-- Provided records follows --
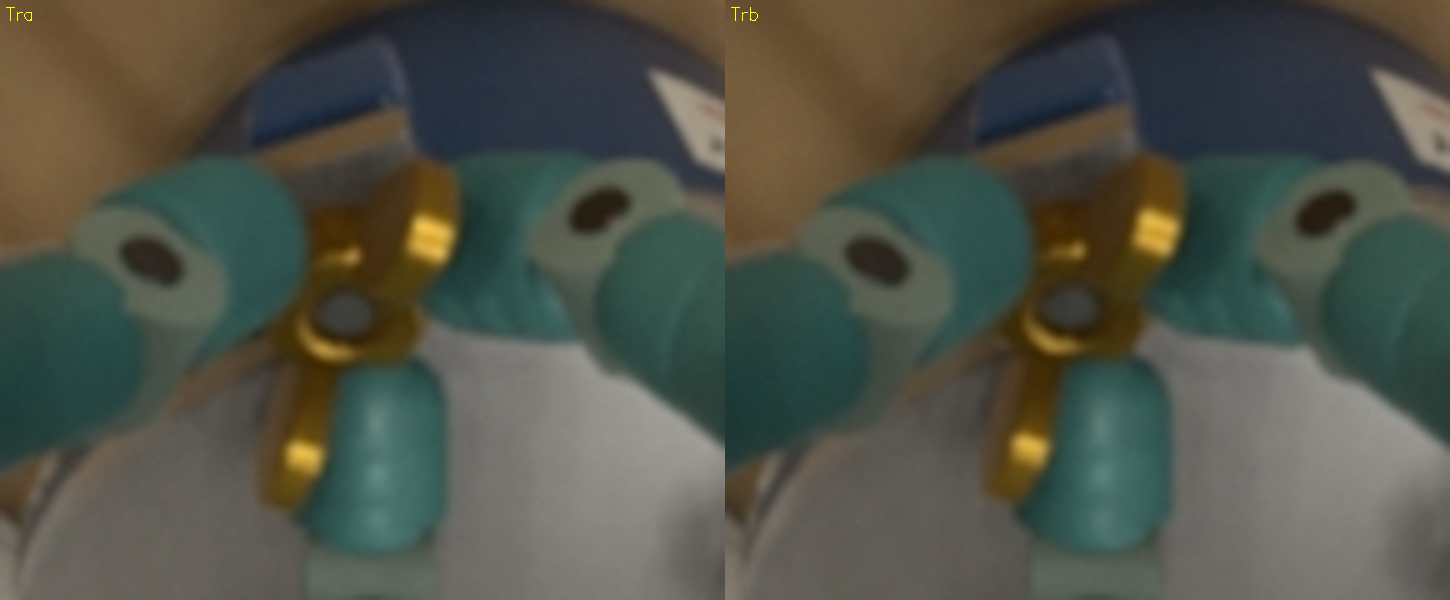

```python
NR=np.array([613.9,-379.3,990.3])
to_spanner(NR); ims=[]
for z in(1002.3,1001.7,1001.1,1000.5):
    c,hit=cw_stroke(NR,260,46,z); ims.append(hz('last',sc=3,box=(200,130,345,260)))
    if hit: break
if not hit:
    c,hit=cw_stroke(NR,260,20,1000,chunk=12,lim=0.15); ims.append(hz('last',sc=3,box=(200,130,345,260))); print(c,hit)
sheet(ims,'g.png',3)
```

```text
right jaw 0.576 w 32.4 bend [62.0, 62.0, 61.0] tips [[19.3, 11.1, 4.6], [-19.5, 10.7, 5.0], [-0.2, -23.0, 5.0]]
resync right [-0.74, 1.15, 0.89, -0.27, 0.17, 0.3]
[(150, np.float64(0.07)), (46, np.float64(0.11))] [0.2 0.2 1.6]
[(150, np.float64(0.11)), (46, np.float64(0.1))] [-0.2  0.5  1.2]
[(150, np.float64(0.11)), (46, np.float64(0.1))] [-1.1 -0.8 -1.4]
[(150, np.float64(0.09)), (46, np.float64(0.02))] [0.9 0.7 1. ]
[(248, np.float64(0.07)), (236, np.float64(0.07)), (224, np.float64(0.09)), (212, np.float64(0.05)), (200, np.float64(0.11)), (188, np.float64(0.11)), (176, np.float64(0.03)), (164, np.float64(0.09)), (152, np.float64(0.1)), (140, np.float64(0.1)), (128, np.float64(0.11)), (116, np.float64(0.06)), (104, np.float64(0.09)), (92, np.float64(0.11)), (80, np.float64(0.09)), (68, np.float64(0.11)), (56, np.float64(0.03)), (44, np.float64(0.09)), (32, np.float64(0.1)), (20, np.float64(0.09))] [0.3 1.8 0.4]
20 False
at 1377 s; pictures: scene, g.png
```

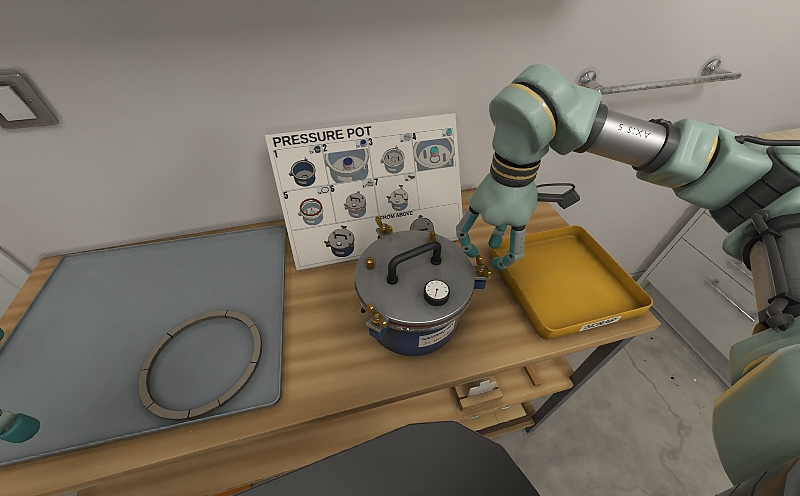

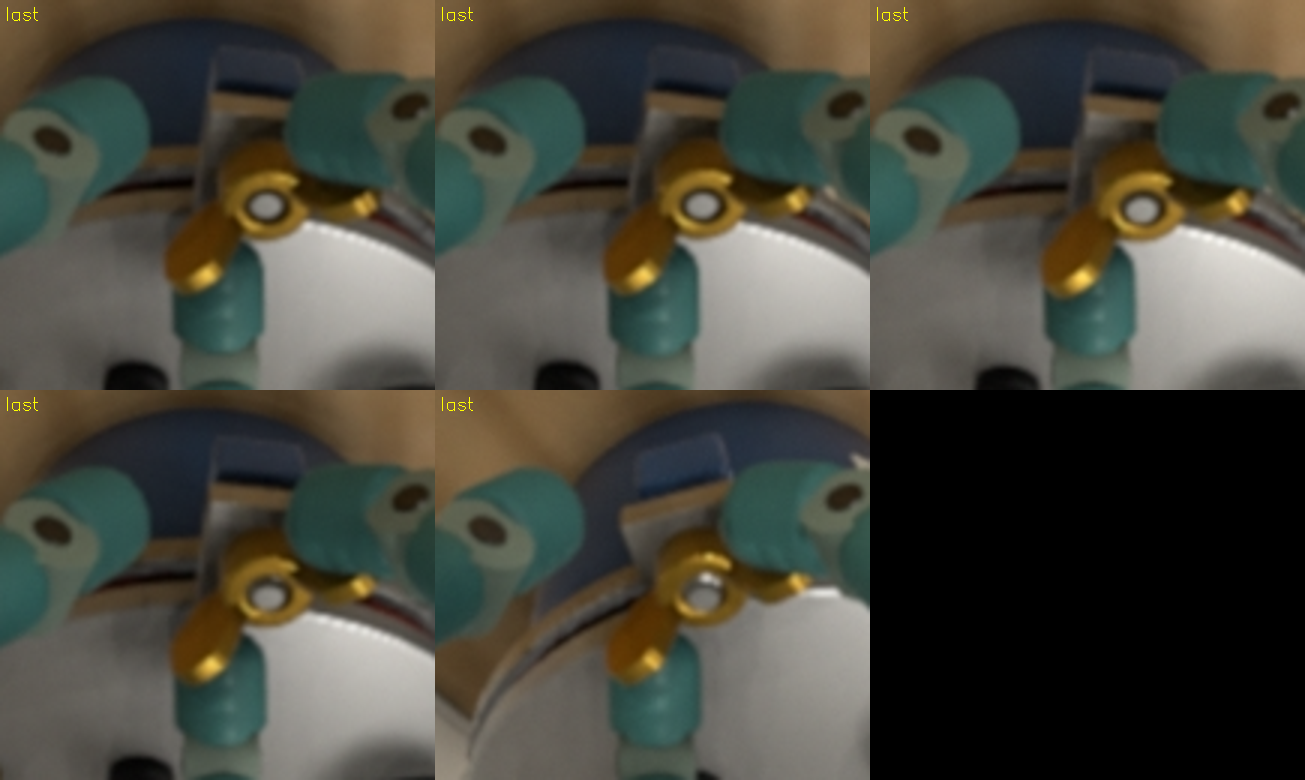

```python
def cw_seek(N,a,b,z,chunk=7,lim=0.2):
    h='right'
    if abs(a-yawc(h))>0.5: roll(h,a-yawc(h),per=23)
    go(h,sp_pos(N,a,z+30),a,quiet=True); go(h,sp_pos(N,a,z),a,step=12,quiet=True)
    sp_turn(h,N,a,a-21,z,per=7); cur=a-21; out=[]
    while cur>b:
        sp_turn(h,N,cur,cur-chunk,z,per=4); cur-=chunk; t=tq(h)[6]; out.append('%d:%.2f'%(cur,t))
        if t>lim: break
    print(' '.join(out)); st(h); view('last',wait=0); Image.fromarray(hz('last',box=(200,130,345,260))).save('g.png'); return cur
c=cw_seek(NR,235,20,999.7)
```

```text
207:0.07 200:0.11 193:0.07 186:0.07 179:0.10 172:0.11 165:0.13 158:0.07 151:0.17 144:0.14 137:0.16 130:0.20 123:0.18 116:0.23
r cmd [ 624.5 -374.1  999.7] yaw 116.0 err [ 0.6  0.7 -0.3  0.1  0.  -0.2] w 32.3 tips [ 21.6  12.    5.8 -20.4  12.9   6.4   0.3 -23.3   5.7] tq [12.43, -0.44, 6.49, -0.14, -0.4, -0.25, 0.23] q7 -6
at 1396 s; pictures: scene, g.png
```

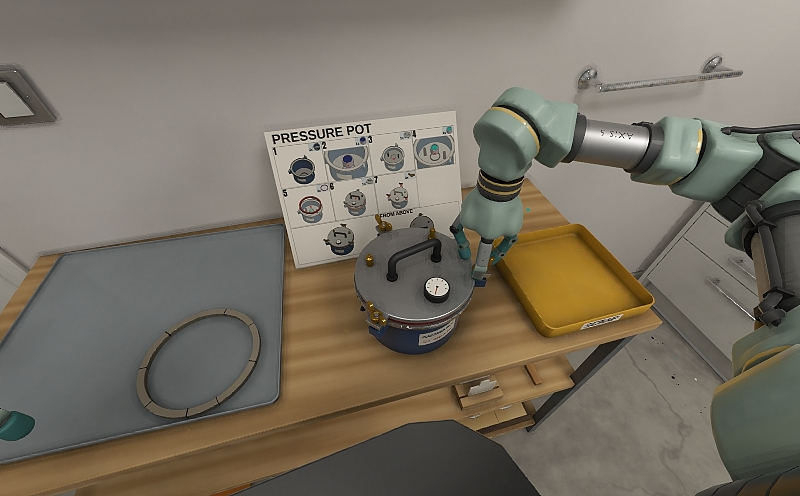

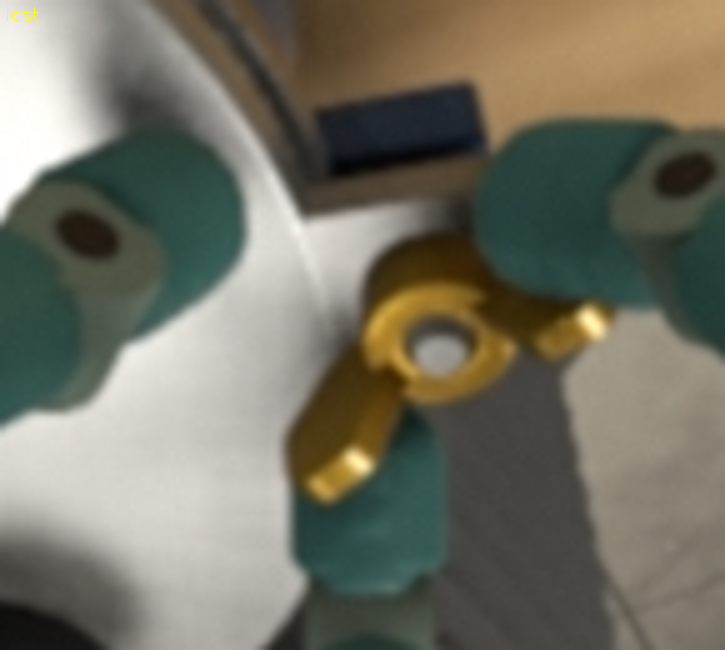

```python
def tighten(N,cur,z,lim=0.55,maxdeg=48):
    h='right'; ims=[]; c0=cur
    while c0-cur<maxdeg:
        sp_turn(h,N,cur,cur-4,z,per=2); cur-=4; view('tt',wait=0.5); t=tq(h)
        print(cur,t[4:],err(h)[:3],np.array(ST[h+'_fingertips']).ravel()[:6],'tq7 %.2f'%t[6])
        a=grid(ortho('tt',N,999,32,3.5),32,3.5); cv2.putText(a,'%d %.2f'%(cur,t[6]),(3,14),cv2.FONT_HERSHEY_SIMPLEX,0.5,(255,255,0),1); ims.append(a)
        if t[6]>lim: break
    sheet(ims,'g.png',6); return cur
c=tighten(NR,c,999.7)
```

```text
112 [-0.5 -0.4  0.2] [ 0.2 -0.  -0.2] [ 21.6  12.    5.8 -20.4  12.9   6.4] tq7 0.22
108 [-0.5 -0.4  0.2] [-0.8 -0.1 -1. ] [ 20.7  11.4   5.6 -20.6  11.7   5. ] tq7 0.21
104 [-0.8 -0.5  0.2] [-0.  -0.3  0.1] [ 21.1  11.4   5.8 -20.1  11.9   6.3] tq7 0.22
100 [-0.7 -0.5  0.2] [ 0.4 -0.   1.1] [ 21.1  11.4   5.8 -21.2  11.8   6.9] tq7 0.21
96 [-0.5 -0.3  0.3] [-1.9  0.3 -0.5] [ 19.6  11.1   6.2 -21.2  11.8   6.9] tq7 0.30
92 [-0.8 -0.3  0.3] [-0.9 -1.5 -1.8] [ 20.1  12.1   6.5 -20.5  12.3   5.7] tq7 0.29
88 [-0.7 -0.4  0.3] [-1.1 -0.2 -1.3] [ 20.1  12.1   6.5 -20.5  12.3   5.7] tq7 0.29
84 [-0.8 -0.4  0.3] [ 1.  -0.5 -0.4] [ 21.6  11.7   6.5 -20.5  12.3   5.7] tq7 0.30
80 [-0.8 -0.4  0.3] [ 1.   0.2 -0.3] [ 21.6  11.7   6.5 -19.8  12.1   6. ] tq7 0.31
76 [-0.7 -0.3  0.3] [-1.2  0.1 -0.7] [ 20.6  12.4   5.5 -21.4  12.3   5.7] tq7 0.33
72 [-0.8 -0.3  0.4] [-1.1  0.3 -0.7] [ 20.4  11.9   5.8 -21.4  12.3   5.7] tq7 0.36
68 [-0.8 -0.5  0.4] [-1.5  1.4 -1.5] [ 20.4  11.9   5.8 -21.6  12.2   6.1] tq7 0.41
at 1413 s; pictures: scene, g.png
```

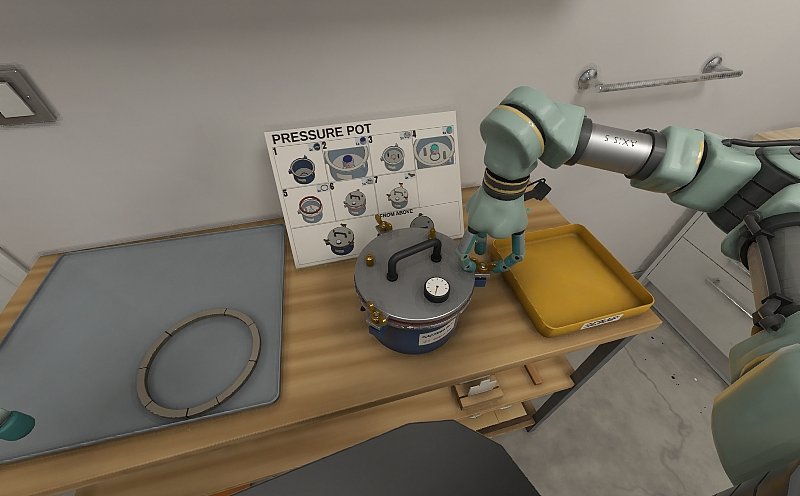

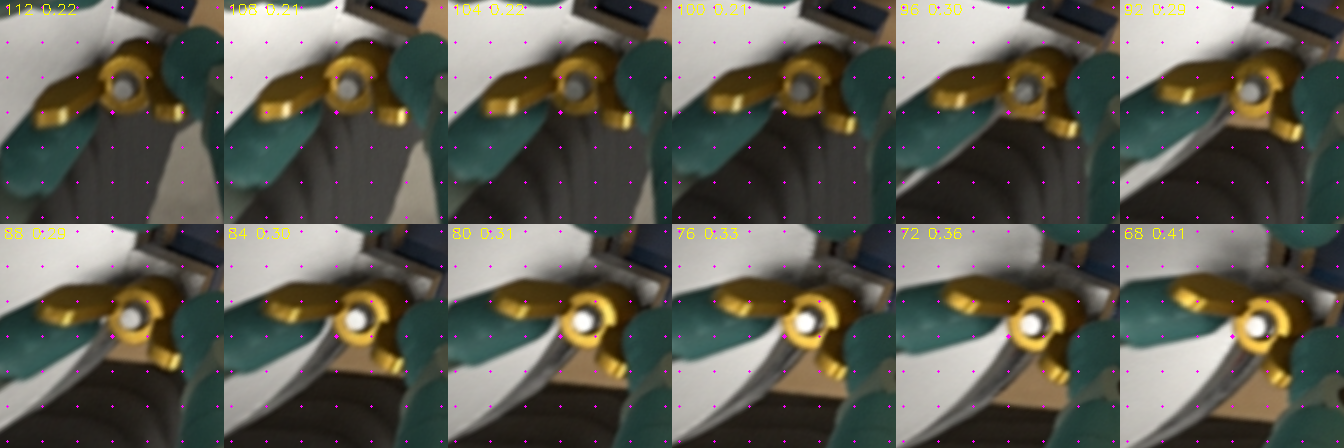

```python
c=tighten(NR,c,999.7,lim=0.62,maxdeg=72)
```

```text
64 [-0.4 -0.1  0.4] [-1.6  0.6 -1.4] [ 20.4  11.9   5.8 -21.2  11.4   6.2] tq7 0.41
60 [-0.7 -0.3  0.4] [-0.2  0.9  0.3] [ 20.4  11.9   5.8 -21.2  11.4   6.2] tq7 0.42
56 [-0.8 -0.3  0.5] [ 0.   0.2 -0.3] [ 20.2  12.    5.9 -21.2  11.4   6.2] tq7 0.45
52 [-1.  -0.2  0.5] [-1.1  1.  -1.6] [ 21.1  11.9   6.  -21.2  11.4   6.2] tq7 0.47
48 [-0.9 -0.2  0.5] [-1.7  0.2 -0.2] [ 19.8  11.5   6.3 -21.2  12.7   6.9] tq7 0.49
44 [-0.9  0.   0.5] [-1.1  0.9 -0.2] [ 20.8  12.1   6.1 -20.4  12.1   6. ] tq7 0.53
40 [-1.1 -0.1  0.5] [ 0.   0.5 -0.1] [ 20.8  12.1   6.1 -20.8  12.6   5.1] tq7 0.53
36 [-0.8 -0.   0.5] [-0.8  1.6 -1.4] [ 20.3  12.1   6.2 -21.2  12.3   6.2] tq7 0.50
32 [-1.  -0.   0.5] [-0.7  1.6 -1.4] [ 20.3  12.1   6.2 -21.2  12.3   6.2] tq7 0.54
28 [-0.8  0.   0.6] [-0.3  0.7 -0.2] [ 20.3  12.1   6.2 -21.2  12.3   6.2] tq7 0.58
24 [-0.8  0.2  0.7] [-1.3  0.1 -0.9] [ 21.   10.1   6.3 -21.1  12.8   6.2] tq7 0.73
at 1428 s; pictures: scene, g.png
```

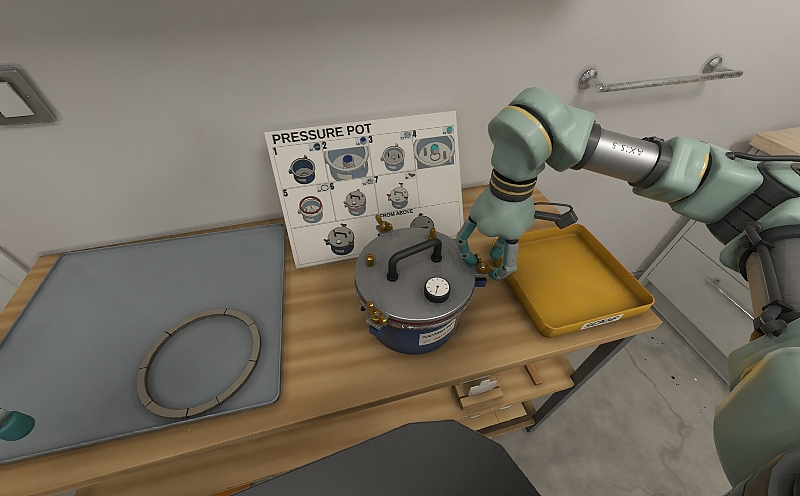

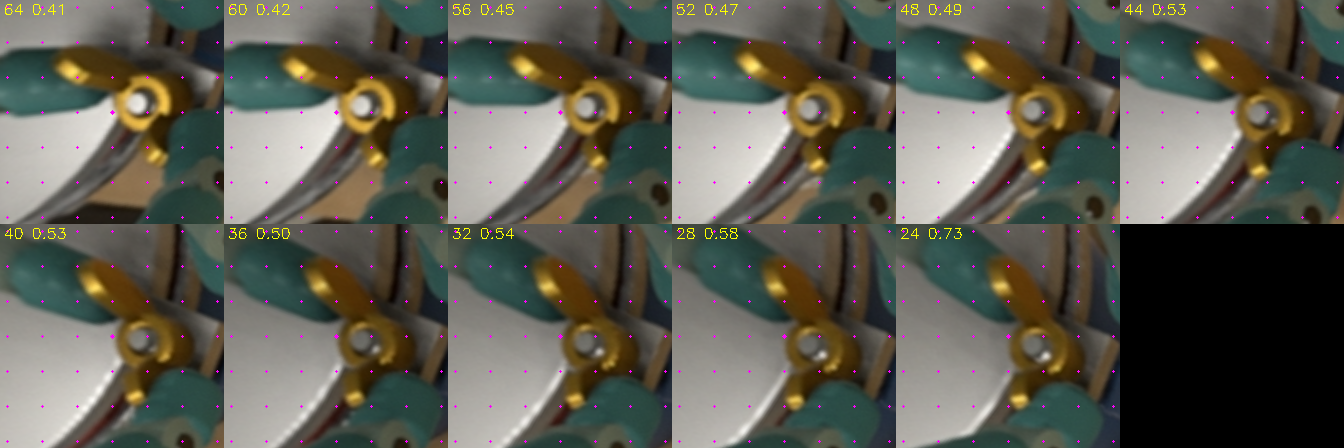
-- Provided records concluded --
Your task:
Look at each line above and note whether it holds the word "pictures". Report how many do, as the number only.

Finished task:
4